Безусловно, проходя в последующие 20 лет мытарства советского рабоче-крестьянского «рая», отец не раз соглашался с суждением доброжелательного следователя. Лично я убежден, что возвращение отца было самое лучшее, что он мог тогда предпринять. Не вернись на родину, отец не встретил бы мою маму и я не появился бы на свет или имел бы другого отца. Но тогда я был бы совсем другим человеком, с другими задатками и склонностями. Я не был бы этим моим, единственным и неповторимым «я» Юрия Кругового, которым, я должен со всей скромностью заявить, я все еще остаюсь очень доволен. Несмотря на то, что это мое «я» доставляло мне в жизни немало неприятностей. И быть другим я не хотел бы.
Советскую власть отец не терпел всеми фибрами своей души. В семье своих взглядов не скрывал, но и не был достаточно сдержан в кругу друзей и собутыльников. Однажды в компании, в состоянии, когда человеку море по колено, отец объявил присутствующим, что Харьковский тракторный завод (ХТЗ) — гордость социалистической индустриализации страны, построен на костях кулаков. Товарищ донес на него, и отец был арестован.
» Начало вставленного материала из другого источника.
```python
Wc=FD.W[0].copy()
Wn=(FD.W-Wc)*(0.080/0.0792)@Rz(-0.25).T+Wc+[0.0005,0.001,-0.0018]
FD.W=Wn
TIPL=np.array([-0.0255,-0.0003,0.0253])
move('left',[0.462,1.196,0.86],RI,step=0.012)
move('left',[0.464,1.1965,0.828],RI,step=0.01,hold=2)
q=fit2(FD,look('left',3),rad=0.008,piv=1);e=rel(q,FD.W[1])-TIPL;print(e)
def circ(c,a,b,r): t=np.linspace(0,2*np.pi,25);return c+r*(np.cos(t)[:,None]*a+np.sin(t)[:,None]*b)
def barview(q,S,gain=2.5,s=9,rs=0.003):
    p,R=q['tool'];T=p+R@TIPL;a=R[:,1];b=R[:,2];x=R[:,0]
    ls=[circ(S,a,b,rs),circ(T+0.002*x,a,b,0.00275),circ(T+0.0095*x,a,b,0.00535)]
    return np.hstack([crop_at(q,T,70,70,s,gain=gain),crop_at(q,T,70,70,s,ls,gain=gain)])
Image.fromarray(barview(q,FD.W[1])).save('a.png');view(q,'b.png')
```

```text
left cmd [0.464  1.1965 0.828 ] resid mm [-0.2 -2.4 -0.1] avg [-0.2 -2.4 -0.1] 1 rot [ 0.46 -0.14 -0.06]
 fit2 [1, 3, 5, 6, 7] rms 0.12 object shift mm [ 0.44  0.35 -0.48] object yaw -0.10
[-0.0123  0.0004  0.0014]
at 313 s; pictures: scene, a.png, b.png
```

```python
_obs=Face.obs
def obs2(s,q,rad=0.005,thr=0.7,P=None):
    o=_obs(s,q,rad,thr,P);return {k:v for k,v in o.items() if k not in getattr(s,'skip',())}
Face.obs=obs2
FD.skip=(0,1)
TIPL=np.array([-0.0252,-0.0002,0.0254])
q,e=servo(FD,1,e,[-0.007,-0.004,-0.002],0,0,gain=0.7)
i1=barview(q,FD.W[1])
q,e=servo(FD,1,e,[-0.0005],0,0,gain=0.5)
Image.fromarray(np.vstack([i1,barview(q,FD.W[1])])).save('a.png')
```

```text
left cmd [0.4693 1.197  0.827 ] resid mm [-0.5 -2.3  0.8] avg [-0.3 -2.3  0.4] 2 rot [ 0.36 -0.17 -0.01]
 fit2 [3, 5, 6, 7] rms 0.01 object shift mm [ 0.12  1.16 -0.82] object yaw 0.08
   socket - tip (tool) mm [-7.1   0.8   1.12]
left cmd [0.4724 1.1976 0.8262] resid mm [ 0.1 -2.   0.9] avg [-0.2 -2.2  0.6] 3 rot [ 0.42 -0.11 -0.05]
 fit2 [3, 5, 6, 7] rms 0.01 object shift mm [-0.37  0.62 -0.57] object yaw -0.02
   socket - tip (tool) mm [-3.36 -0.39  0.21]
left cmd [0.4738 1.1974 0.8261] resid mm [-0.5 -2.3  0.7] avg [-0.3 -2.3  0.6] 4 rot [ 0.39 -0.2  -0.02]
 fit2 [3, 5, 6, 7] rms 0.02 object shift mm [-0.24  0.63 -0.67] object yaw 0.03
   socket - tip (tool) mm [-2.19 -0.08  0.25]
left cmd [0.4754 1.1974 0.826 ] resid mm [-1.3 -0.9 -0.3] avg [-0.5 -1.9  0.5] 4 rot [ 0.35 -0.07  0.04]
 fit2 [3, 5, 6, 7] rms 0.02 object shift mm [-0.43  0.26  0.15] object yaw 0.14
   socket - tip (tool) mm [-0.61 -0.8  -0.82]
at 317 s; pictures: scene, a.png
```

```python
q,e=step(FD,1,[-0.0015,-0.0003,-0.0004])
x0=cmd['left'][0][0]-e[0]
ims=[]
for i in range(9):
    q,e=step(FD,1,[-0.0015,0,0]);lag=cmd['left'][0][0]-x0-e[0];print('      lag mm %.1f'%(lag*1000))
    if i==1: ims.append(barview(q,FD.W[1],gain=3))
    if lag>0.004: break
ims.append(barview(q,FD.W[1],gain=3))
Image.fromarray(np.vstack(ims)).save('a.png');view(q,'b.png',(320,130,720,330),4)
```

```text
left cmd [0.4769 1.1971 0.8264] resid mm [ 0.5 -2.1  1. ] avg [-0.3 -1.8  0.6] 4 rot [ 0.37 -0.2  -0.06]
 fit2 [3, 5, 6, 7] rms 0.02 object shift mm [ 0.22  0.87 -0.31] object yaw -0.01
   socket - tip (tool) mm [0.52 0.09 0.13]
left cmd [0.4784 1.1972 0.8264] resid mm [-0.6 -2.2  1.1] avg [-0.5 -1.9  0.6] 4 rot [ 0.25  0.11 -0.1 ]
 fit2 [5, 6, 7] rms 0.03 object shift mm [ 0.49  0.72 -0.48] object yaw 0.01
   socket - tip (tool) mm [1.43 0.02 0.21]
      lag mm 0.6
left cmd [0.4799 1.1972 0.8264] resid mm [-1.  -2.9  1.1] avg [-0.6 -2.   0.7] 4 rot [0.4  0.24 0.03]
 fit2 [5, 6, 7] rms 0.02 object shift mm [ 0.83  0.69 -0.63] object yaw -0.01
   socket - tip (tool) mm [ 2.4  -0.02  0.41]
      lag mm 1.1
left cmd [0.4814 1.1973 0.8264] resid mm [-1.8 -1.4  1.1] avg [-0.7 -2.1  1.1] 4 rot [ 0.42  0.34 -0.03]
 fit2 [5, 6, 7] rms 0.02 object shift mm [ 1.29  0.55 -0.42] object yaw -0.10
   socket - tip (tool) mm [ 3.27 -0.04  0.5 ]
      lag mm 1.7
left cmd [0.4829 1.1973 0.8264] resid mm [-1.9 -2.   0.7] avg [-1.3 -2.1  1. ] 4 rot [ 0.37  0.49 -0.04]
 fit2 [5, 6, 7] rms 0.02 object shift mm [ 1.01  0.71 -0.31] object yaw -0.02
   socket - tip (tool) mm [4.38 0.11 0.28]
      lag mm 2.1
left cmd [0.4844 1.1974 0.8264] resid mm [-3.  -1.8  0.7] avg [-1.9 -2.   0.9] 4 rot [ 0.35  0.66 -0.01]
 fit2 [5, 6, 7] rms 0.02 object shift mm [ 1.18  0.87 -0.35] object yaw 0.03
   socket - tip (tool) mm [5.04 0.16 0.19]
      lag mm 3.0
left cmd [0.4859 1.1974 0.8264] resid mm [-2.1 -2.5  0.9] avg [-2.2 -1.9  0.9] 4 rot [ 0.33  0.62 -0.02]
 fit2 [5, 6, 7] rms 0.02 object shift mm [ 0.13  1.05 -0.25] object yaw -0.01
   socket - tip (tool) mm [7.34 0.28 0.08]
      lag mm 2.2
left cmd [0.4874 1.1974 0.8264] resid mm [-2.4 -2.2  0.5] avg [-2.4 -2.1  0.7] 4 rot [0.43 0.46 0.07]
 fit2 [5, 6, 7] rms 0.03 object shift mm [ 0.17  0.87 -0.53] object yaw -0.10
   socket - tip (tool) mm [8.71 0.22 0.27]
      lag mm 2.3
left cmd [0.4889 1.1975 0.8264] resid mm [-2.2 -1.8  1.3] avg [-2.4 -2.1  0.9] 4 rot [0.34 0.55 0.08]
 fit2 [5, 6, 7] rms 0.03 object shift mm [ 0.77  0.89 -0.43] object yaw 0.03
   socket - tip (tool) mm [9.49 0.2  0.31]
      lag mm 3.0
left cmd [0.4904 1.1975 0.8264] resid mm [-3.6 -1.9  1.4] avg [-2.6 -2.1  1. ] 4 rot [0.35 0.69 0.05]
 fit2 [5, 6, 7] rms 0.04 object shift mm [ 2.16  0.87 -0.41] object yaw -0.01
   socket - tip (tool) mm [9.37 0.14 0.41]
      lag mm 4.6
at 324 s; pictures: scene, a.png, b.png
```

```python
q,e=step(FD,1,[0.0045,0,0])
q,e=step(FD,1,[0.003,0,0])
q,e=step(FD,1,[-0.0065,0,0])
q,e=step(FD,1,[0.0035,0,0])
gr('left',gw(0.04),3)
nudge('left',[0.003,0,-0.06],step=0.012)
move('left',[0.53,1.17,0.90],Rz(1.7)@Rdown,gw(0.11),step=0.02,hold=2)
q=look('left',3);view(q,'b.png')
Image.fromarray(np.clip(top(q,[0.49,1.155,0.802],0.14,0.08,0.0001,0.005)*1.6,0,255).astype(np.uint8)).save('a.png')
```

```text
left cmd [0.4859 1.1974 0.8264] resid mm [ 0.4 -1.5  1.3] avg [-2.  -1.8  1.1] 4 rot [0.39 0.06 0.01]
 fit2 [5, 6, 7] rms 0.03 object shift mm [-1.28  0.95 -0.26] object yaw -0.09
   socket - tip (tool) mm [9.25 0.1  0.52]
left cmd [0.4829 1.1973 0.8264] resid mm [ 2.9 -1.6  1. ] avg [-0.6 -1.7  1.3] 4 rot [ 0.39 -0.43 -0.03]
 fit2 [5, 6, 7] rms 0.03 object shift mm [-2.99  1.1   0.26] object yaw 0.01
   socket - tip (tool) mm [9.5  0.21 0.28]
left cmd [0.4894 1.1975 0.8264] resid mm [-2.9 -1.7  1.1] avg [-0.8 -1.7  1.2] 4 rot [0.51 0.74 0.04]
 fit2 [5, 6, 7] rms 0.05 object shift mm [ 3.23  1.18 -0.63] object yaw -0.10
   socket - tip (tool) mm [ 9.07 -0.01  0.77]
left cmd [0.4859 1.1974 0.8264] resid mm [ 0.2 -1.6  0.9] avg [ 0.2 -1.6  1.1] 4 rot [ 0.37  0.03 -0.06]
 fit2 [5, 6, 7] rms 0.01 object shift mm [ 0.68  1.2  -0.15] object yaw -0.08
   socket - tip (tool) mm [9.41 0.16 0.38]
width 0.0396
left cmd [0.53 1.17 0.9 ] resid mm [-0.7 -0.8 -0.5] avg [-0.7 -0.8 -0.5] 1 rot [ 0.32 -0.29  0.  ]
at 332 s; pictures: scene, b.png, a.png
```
Мать моя, врач-гинеколог, не была настроена так радикально воинственно, как мой отец, но и она страдала от лицемерия и лжи, пронизывавших все сферы советской жизни, осуждала жестокость власти и подчеркивала превосходство жизни в царской России (и в смысле личной свободы, и в смысле материального благосостояния) над жизнью в Советском Союзе.
В раннем детстве, во время поездок моей мамы к родственникам на Кубань в ст. Изобильную и в Ставрополь, я бывал свидетелем разговоров о белых и красных. Симпатии собеседников неизменно были на стороне первых. Что означали эти слова в действительности, я тогда еще не понимал, поэтому, когда на улице я встречал казака в красной рубашке, то он представлялся мне человеком злым. Напротив, казаки в белых рубашках в моем детском воображении были людьми, заслуживающими всяческого уважения и доверия. Отпечатался в детской памяти старик Карагодин, бывший хуторской атаман, кричавший с выражением неповторимого презрения на лице: «Тоже называется власть. Даже гвоздика нет у них… гвоздика!» Карагодин погиб при раскулачивании.
Сходное мнение о советской власти имела и наша хозяйка — Прасковья Яковлевна Шатрова, в доме которой в рабочем районе Харькова, на Основе мы снимали квартиру. Ее определение господствующего режима было исчерпывающе ясным: «б…андитская власть!» Правда, ее не трогали. Власти смотрели на нее, как на отсталую, классово несознательную женщину. Была она вдовой рабочего, а второй ее сын — Женька, был к тому же партиец-коммунист. Конечно, несколькими годами позже ее не спасло бы и ее пролетарское происхождение. Но, к своему счастью, она умерла до начала массовых арестов в средине 30-х годов.
Ко всему этому, в памяти были живы образы умиравших на улицах Харькова крестьян, которых голод 1932-33 годов, организованный государством с целью сломить сопротивление деревни коллективизации, пригнал умирать в город. Трупы вывозили на грузовиках и сбрасывали в овраги. Это я знаю точно. В такой овраг свалили «по ошибке», упавшую на улице в обморок пациентку мамы. Милиционеры приняли ее за мертвую. Ночью, придя в себя, она выбралась из оврага и побежала назад в город. От нервного шока у нее началось сильное кровотечение. Утром она пришла в диспансер на прием к маме и рассказала ей все. В ее памяти мучительно застыла картина еще живой поднятой к небу руки, судорожно качавшейся в лучах повисшего над оврагом месяца. И это не выписка из романа Стендаля или рассказа Толстого. Это факт! Я видел изможденных крестьянских детей, сидевших на грязных тротуарах и в подворотнях дворов и жалобно просивших — «хліба!»